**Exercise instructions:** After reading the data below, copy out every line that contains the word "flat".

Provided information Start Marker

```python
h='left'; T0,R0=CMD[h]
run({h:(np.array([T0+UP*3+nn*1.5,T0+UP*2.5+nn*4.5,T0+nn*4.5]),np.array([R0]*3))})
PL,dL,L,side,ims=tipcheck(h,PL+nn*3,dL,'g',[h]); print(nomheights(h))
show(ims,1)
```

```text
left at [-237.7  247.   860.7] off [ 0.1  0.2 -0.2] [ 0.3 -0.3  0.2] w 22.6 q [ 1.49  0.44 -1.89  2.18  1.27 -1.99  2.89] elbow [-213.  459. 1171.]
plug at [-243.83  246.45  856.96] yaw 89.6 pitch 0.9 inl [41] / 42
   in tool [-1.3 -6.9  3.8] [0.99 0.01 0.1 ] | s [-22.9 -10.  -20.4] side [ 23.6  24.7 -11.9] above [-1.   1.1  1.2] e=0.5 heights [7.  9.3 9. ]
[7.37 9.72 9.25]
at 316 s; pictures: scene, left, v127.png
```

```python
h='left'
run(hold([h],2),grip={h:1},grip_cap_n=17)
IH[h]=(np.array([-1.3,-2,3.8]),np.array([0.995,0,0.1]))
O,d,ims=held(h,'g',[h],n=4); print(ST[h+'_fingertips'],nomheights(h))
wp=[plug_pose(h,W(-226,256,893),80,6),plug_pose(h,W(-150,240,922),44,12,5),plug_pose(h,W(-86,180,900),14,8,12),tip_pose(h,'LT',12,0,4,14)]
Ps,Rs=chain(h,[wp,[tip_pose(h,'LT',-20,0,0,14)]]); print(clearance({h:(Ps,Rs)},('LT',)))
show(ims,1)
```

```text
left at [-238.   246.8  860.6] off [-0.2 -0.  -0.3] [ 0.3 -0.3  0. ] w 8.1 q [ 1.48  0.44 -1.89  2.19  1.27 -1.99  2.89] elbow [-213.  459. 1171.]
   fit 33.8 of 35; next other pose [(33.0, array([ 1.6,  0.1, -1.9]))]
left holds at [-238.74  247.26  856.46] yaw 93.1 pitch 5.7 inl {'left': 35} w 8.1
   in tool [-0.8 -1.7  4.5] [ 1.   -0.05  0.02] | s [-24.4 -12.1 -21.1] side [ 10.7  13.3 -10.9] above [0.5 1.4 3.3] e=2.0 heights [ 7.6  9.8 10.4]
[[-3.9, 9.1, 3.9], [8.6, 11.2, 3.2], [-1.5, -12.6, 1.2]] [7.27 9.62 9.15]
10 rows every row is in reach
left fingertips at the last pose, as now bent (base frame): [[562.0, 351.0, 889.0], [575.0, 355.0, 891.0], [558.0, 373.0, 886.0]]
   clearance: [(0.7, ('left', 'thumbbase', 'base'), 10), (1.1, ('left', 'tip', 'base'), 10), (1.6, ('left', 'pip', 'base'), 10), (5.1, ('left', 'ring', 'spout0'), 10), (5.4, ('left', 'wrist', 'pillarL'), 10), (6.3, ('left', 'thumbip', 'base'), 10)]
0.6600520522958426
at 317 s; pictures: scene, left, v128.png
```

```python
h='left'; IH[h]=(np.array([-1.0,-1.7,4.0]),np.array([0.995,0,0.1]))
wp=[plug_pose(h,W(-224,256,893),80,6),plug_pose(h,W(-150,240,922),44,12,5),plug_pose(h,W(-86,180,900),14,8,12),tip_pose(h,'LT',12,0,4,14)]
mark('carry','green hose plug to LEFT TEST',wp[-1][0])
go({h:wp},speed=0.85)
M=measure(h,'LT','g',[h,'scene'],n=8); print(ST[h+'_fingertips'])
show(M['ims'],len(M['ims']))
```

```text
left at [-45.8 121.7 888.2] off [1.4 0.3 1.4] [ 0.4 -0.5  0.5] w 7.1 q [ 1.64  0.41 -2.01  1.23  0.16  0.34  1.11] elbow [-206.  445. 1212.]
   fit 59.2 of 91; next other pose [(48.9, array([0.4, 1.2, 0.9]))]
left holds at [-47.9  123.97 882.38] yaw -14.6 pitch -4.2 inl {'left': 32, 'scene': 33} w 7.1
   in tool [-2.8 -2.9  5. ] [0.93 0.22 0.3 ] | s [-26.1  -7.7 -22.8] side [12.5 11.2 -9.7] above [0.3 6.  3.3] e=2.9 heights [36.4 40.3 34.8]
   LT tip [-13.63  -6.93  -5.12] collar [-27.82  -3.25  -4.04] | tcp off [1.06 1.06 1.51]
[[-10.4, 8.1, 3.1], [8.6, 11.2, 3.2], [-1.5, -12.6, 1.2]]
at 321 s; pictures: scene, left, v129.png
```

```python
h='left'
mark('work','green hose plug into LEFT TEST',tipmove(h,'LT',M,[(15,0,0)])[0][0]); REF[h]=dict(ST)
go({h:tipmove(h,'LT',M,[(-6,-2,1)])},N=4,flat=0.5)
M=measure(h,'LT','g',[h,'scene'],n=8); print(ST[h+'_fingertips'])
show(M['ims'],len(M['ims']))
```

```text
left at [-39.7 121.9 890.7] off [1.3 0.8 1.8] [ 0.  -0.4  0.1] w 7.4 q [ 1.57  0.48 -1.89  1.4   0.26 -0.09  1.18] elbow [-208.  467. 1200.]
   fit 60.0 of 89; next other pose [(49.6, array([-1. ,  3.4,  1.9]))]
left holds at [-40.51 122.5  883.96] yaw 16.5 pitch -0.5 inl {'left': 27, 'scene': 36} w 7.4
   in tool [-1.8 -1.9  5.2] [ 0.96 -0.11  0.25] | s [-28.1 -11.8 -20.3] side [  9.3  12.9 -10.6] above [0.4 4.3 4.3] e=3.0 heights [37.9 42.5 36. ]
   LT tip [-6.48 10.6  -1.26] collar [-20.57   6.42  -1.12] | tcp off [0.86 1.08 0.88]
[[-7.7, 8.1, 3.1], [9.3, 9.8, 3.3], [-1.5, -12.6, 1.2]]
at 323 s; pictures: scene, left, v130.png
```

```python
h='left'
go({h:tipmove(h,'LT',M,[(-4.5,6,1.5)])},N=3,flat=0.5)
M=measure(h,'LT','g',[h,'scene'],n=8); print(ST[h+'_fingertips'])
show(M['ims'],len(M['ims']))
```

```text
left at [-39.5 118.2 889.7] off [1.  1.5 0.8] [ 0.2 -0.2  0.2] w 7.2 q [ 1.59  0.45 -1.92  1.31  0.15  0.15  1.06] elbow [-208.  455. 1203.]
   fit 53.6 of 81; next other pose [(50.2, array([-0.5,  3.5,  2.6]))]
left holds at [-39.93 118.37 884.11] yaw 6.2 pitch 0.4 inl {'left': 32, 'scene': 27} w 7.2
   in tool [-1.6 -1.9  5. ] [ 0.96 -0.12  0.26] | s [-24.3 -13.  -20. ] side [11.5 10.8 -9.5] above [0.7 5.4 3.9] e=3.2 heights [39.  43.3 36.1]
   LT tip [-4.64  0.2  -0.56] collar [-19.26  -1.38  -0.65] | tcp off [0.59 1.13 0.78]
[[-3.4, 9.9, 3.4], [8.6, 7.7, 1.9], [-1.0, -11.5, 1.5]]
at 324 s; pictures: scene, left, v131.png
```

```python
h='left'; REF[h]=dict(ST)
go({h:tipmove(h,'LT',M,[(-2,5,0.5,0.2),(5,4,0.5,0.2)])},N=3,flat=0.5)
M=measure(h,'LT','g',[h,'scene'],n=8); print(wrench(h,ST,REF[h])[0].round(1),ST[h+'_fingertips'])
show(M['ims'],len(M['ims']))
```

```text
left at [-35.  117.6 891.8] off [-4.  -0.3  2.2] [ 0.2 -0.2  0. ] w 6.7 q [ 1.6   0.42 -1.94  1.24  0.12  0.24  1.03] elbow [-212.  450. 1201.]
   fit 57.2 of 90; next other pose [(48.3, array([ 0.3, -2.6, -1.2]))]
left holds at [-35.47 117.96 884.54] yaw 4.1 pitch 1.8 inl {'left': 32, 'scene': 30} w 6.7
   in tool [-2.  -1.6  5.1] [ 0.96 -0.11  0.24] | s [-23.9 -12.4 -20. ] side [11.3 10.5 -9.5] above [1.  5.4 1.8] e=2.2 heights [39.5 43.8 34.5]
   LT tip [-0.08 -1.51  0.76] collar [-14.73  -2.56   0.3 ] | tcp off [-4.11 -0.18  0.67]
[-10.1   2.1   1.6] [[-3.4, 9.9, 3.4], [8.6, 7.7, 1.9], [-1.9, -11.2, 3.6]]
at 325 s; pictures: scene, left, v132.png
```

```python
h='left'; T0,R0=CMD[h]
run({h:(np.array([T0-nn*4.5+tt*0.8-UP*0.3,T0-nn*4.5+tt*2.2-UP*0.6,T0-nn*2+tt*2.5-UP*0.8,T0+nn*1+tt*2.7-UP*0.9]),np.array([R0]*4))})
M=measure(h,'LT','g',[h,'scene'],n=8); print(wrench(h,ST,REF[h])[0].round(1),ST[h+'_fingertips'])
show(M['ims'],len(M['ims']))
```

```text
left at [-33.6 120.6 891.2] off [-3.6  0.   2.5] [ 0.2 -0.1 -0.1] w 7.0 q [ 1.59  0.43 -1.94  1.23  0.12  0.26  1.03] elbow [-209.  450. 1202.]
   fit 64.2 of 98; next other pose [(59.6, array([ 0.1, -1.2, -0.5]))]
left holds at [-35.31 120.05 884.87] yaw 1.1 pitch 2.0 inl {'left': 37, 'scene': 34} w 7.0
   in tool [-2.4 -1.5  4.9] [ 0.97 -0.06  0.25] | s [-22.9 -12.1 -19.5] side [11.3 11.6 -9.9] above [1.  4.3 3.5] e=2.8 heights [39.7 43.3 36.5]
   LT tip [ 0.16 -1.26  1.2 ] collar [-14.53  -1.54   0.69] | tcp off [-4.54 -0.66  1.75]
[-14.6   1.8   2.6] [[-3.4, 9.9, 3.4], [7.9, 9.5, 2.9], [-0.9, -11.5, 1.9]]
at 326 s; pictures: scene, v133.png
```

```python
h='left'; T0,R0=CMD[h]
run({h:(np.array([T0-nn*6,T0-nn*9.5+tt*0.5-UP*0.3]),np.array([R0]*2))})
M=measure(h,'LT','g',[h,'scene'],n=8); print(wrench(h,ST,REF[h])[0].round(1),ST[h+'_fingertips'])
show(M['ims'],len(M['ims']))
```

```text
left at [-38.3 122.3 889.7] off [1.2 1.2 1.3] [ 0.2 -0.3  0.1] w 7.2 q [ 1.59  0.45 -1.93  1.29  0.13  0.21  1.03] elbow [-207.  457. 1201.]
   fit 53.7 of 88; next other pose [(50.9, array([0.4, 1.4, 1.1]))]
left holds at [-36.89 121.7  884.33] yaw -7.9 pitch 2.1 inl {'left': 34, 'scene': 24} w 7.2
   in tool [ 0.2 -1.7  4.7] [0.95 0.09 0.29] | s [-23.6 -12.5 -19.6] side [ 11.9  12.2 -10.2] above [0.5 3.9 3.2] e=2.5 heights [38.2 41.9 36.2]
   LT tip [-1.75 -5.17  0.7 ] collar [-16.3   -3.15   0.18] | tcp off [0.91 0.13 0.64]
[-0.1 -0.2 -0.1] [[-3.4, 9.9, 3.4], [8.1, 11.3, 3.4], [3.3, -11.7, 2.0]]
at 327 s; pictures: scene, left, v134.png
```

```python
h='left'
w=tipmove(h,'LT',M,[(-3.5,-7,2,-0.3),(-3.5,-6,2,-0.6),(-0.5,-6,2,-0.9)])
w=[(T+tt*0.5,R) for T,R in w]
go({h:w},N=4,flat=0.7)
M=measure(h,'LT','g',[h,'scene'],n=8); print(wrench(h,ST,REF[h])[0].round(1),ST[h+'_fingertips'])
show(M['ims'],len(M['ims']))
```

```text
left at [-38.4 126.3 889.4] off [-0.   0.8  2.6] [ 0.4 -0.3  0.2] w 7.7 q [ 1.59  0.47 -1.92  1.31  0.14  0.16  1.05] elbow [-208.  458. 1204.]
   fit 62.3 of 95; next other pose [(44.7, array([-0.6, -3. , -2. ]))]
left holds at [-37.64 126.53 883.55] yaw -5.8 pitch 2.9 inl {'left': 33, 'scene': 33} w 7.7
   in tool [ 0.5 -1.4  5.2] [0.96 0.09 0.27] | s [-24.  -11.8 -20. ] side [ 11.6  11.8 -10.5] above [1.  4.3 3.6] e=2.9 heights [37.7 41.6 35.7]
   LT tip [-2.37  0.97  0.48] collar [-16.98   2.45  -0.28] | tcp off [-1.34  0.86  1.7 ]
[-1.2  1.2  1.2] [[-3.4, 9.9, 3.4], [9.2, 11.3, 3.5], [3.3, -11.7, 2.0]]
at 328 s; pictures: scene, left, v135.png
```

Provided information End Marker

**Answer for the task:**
go({h:tipmove(h,'LT',M,[(-6,-2,1)])},N=4,flat=0.5)
go({h:tipmove(h,'LT',M,[(-4.5,6,1.5)])},N=3,flat=0.5)
go({h:tipmove(h,'LT',M,[(-2,5,0.5,0.2),(5,4,0.5,0.2)])},N=3,flat=0.5)
go({h:w},N=4,flat=0.7)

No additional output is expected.